Planning the garden for 2024: Trying to embrace my more chaotic side
This morning, another abnormally warm February morning, I went outside to fill up the bird feeders. I have to do this a couple times a week: fill up the two hanging feeders, add new suet cakes, and dump a bunch of sunflower seeds on the old stump. The doves, goldfinches, cardinals, nuthatches, chickadees, squirrels, and bunnies that frequent my yard eat them voraciously, and it makes me happy to see them land en masse to eat both the seeds I put out, and the deadheads of my echinacea flowers from the summer. This time I also put out woodpecker-specific suet, hoping to entice a couple of them that hang out in the nearby copse to hop over.
As I was topping everything off, I noticed that the warm weather has got the compost pile smelling a little ripe, so I grabbed the fork and started turning it, exposing all the black soil developing inside it. The pile doesn’t freeze, since decomposition creates heat, but it’s also not as hot as I would like, which leads to the smell. It’s really only noticeable when you’re right beside it, but I’m hoping that turning it brought more oxygen into the centre of it all, which should speed up the process and throw more heat and cut down on any odours.
And as I was doing all that, I felt it setting in: garden fever.
This happens every spring, and I don’t think other gardeners are unfamiliar with it. It seems to happen around the same time every year, when the first hints of spring begin to emerge. A couple warm days, some sun on your face, melting snow exposing the soil for the first time in a couple months, and there it is: the overwhelming urge to plant all the things.
In years past, this would be the time that I’d pull out a notebook with my not-quite-to-scale diagram of my yard, and start meticulously planning where all my future plants will go, broken up into a one square foot grid. I’d carefully plot out how much room the tomatoes take, where to put down rows of carrots, how to make sure the beans have space. And frankly, the idea of doing that again this year kind of bores me.
Last year, after precisely planting all of my seedlings according to plan, a number of them failed to flourish. There are a bunch of reasons for it: the soil badly needed to be amended and I hadn’t, one of the beds gets way too much sun and heat and was burning its plants to crisps, and the weather was odd last year with a super hot spring and then cooler, wetter June (weird weather patterns being just a reality of gardening in the era of a climate emergency). Sometime in June or July, I threw caution to the wind and dumped a bunch of nasturtium and radish seeds into all the blank spaces, just to fill it for the rest of the year.
They exploded. Of everything I’d tried to grow, they did the best by far, filling their space and sheltering neighbouring plants. Nasturtiums and radishes are super easy to grow so it’s not surprising, but it also made me realise the value of being a little more chaotic. The giant nasturtium plants ended up covering all the exposed soil around the eggplants, which in turn helped retain moisture so the eggplants produced more.

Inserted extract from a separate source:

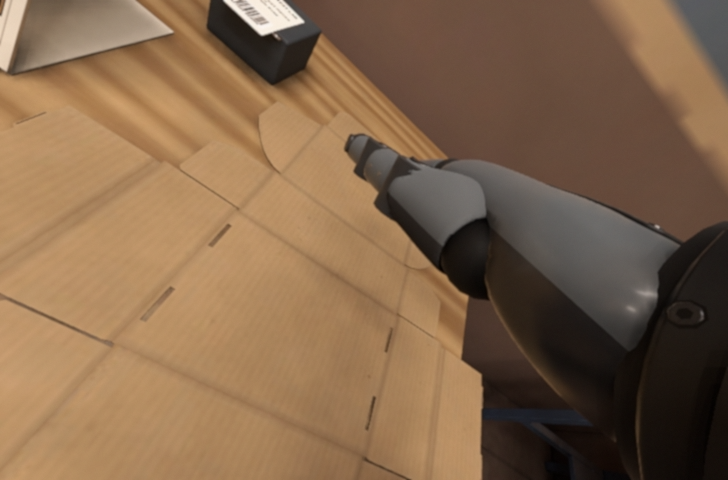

The radishes kept the weeds down by not giving them any room to grow. I didn’t thin or prune or manage them at all—I just let them go, and they rioted up to the sun.
The overly-planned layout last spring.
What’s more, I liked how it looked so much more than my neatly laid-out rows. I took pictures of the nasturtiums every morning, and revelled in the treasure hunt of pushing them aside to search for eggplants I might have missed. That corner of the garden, where chaos reigned, ended up being the corner that brought me the most joy all year.
Which, duh. A quick look at my Pinterest garden inspo board makes it pretty obvious that that’s the style of gardening that speaks to me. So this year, I’m going to try to put aside all of my overly A-type planning tendencies, and be more chaotic with my planting. I have my seeds already, and I’ll sow as much as I can indoors, but come planting time I’ll put seedlings wherever they’ll fit. I want to mix flowers in too to attract pollinators, and I’ll try to follow companion planting guidelines, but I don’t want to be too specific.
Not my photos—inspiration from my Pinterest board.
Come mid-July, the garden always starts to feel like a chore—it’s like I hit garden burnout and just kind of give up. I think a big part of that is that it stops being fun and becomes an endless cycle of watering, weeding, and pruning. The insects get in, the diseases get in (curse you forever, powdery mildew), and I get tired of dealing with it. But I think chaos gardening is a good experiment to overcome it. A more crowded garden will retain water better and keep the soil cool, will keep weeds out, and will force plants to grow more vertical for light. It’ll also just be prettier, and that’s a big part of what I love about it.
So that’s the plan for 2024: less planning. As we get closer to actually getting hands in soil, I’ll obviously have to make some decisions about how to lay things out, but for now we’re keeping it loose and dreaming of an overwhelming, overflowing garden.